Он боролся с этими мыслями, проклинал их. Но они приходили вновь и вновь. Достаточно было встретить Марию в коридоре, достаточно было посмотреть на неё, услышать её голос в дежурке, достаточно было подумать о ней, и тотчас раздавался коварный, вкрадчивый шёпот. О счастьи и о несчастьи, о том, что надо спасать человека, который гибнет, человека, которого любишь.
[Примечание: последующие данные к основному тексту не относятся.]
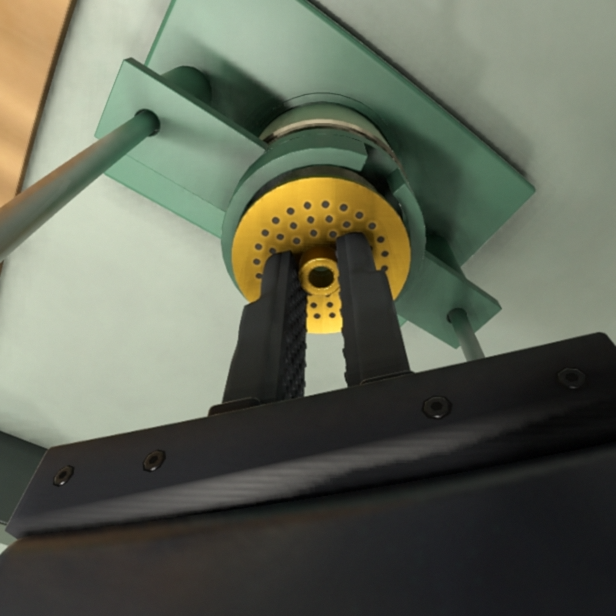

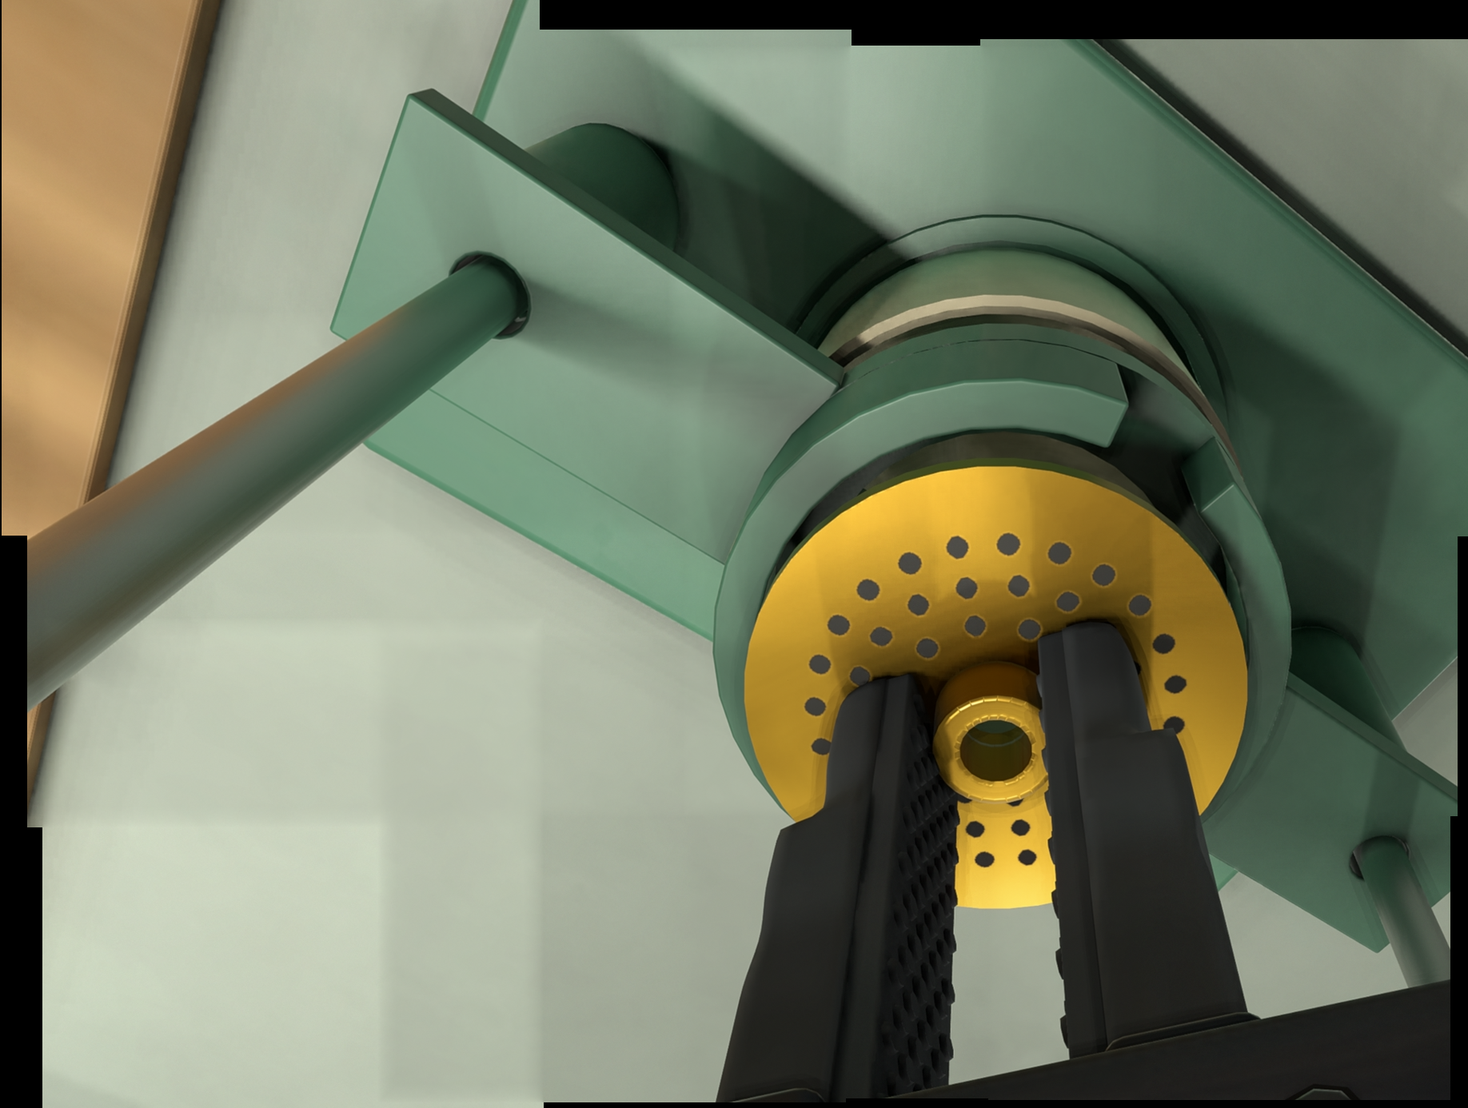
— Вы плохо выглядите, — обратил на него внимание профессор, и Воронцов покраснел, как мальчик. Ему показалось, что его поймали на месте преступления, что зоркие глаза профессора проникли в тайну, которую он хранил, как зеницу ока, что тому известны его омерзительные, подлые мысли, что он видит, как червь точит душу Воронцова и как порядочный до сих пор человек изменяет всем своим принципам, придумывает целую теорию, чтобы оправдать собственное себялюбие и жажду личного счастья.
И опять являлись на помощь аргументы, что ведь главное тут — Мария, Мария, которая погибает и которую во что бы то ни стало надо спасти.